Thursday 24 October 2019

136. In the dumps

Tomorrow is my 1st anniversary mammogram. Only half the discomfort is the bright side. But there are many downsides:

1. I no longer have my protective/defensive shield of Land of Denial. I can’t reach the damned thing. So I’m not turning up numbed to the experience with that just-get-on-with-it mentality.

2. I hate mammograms. They are heartless torture and torment.

3. I can’t leave and think little about it till I get the expected letter saying I’m ok for the next three years, or in this case 12 months. I’ve never had the heart-sinking moment of reading a callback letter so I’m ill-prepared for a protracted and anxious wait.

4. A quick response could be a call-back. Yes, it could just be a quick response but I’m conscious of the realities now. It’s going to be as bad receiving that unopened letter as it is having a one-boob mammogram.

5. Call-back is very common in these circumstances - they don’t let the slightest speck of dust remain uninvestigated. I know this. It doesn’t make it any easier if I do get called back. Every time the phone rings, every time a letter comes through the door, I’ll be feeling slightly nauseous.
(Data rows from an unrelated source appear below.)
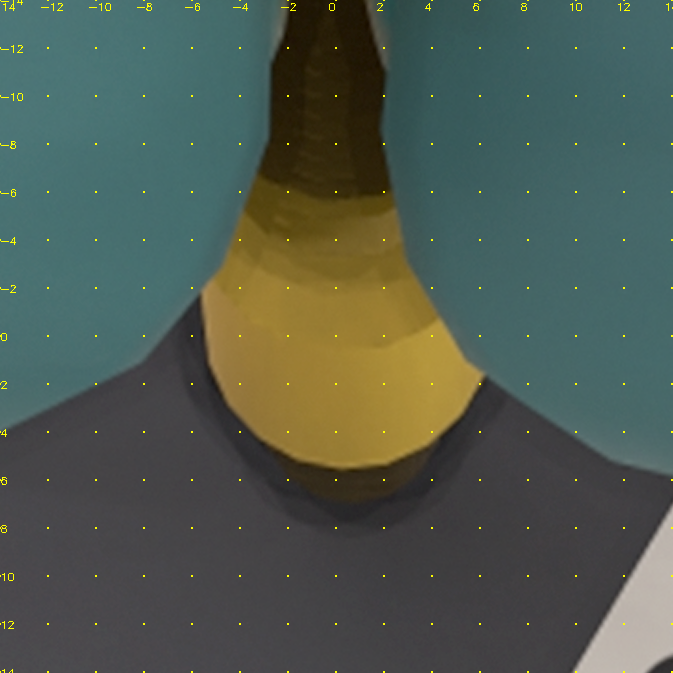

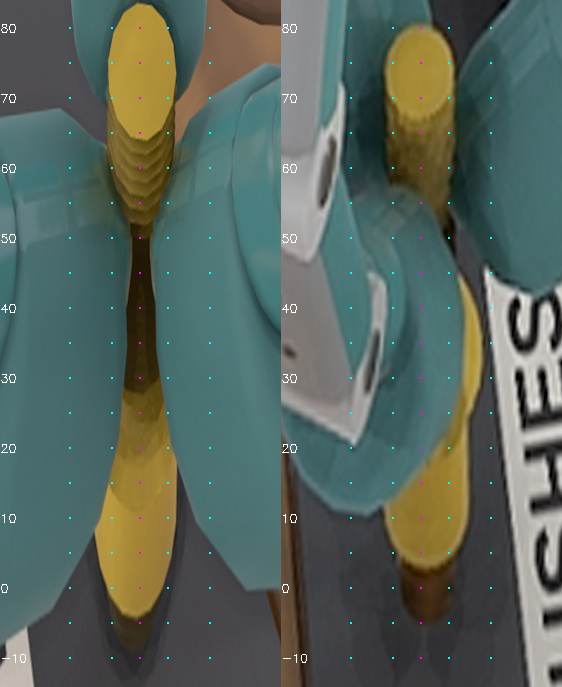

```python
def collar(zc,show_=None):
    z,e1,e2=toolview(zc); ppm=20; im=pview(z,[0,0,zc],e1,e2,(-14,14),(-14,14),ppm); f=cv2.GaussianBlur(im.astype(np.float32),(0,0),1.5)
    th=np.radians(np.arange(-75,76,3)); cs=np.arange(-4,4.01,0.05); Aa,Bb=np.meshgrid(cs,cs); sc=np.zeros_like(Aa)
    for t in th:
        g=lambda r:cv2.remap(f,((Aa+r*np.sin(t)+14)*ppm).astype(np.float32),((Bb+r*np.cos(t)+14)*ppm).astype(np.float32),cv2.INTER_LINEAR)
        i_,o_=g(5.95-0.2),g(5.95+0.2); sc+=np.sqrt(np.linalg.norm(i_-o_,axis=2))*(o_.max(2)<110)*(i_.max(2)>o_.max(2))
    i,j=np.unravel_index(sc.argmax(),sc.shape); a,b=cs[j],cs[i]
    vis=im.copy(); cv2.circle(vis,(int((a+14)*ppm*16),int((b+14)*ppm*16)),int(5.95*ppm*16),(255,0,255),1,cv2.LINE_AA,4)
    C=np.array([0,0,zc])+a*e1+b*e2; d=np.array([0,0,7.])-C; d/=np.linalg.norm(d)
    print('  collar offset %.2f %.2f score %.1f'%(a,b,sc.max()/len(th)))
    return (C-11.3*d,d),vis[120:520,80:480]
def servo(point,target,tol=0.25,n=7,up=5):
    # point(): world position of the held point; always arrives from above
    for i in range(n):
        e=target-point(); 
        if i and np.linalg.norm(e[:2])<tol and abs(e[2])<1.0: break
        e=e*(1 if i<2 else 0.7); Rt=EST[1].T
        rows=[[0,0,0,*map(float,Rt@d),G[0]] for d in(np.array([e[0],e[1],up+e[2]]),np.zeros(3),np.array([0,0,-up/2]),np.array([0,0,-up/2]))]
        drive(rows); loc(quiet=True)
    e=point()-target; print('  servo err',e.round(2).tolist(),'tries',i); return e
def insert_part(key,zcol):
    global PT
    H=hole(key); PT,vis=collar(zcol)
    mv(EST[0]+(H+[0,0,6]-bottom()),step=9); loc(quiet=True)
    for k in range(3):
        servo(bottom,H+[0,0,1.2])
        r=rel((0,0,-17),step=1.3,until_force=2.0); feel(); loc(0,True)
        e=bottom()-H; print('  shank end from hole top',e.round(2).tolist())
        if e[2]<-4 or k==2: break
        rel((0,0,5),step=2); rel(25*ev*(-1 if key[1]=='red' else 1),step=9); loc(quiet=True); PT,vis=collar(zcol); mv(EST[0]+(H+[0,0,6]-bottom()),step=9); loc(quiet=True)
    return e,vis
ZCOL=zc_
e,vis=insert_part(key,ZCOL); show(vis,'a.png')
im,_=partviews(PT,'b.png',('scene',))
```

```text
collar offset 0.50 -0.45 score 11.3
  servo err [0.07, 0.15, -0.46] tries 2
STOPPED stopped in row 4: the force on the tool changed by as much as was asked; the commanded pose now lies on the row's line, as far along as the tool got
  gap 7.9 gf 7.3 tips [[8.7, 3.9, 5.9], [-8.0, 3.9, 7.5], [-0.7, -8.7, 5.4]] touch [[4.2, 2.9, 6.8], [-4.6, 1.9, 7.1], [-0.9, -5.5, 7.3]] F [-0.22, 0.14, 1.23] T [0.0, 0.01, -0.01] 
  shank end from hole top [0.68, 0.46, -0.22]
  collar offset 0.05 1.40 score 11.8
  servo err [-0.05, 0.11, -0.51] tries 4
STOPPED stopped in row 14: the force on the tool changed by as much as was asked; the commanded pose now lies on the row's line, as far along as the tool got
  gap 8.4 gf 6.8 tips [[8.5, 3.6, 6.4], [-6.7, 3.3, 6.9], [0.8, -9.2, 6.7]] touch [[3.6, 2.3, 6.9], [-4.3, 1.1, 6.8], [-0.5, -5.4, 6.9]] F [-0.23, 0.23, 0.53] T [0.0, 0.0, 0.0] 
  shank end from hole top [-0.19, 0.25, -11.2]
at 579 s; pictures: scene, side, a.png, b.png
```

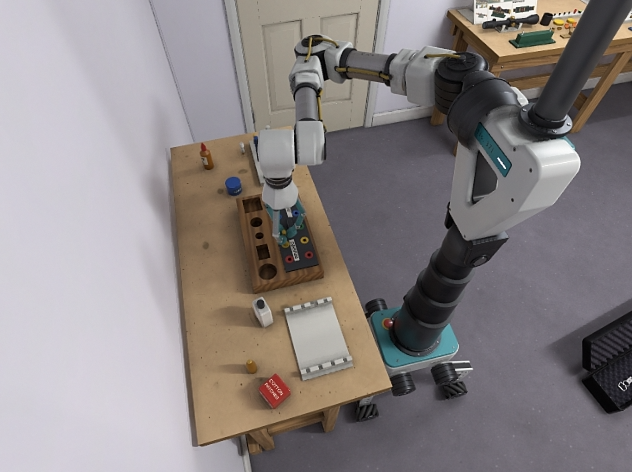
6. Logic tells me nothing could withstand the onslaught of chemotherapy that treated my whole body, not just the area of cancer. The chances of a cancer developing in my other breast are small anyway. Logic is currently a tiny voice in a (slight) mess of anxiety.

7. My ‘heavily node-positive’ armpit puts me at much greater risk of a recurrence. I can’t even say it’s too early for that. What will be, will be. Thus speaks my common sense. WHAT IF...? screams my emotions.

Conclusion. There’s nothing to do but grit my teeth and hope for a swift letter that says all clear. Easily said, less easily done. I confess, I am a bit scared and it’s harder than a year ago when I had a lot to be scared of.